Along the way, she battled against segregated venues. In the 2009 biography “Stormy Weather: The Life of Lena Horne,” author James Gavin wrote that while she was on a USO Christmas-season tour in 1944, rules were lifted to allow her to sing in front of black and white soldiers.
That is, until she arrived at Camp Joseph T. Robinson in Little Rock, AK, around January 1945. According to the biography, she performed before an audience of white soldiers in a military theater. There was not a black soldier in the bunch. When she asked why not, she was told that they weren’t told she was coming and besides, they weren’t allowed in the theater.
The next day she had a piano set up in their mess hall and performed for them at breakfast. When German POWs were allowed in – which annoyed the black soldiers – she complained and was ignored. She stopped performing and just left. Horne told the writer of the book that she called the Hollywood USO saying she was ending the tour, and then got a ride to the local NAACP office. There, Daisy Bates, who would become president of the Arkansas NAACP in 1952 and a leader in the integration of Central High School in 1957, arranged to get her back to Los Angeles.

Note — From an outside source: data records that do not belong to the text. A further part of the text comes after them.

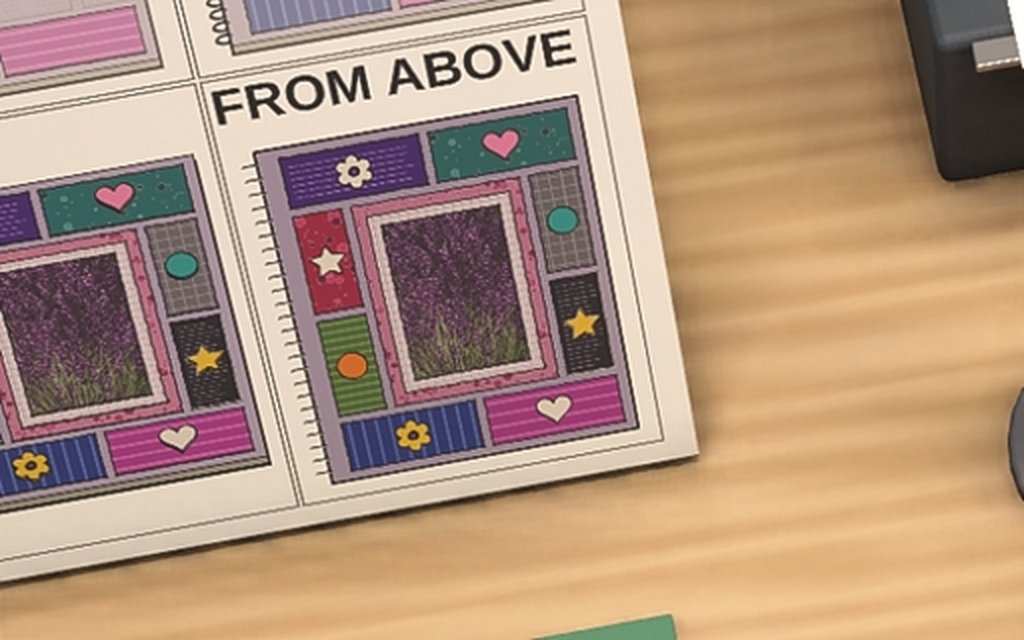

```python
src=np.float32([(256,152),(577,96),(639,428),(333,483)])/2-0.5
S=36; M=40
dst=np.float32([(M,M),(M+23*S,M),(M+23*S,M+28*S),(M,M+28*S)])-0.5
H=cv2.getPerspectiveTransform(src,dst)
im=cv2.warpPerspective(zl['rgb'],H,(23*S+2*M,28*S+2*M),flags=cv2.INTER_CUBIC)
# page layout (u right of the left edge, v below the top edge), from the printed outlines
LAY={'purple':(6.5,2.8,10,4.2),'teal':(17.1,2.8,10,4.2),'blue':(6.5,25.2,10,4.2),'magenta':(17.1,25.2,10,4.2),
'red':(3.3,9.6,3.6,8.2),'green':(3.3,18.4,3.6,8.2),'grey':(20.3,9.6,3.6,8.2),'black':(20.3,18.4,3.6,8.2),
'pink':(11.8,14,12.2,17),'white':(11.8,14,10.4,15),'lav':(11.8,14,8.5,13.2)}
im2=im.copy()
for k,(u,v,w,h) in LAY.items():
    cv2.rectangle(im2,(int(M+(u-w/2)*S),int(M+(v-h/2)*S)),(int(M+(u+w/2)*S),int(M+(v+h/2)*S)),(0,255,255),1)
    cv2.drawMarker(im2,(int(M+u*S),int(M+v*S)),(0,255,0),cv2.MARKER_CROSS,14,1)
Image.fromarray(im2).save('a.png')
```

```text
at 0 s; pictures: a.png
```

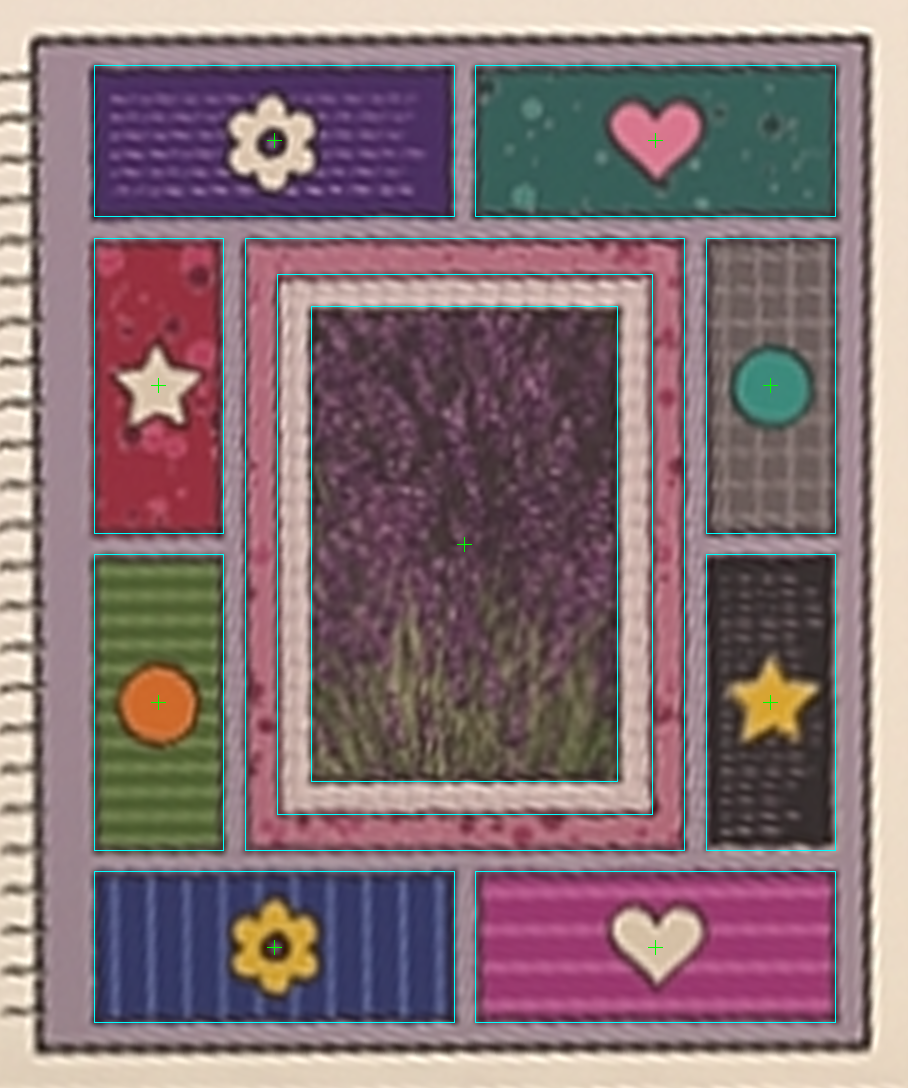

After that experience, Horne paid her own way and performed only for black soldiers.
Here is a sampling of some of her items sold at auction. All photos from the auction are from the Doyle New York website:
Three works by Langston Hughes, inscribed by the author to Horne. Included “Simple Speaks his Mind (1950).” $5,000.
Roxanne Assoulin and Deanna Hamro-style rhinestone jewelry. $1,625.
Charles Alston’a “Abstract,” oil on canvas. Alston’s works are in the collections of the Whitney Museum of American Art and the Metropolitan Museum of Art. $20,000.
Giorgio di Sant’ Angelo reversible mink coat. $8,125.
Iron-mounted softwood tansu (Japanese chest), $1,125.
Bug and figural pins, sold for $438). Ceramic pug figures (these were her best-loved dog breed), $1,250.
One of the items that struck me was a 1987 color lithograph by Jacob Lawrence titled “Schomburg Library” (short for the Schomburg Center for Research in Black Culture in New York). I have one of the prints hanging on my wall. Horne’s sold for $4,688.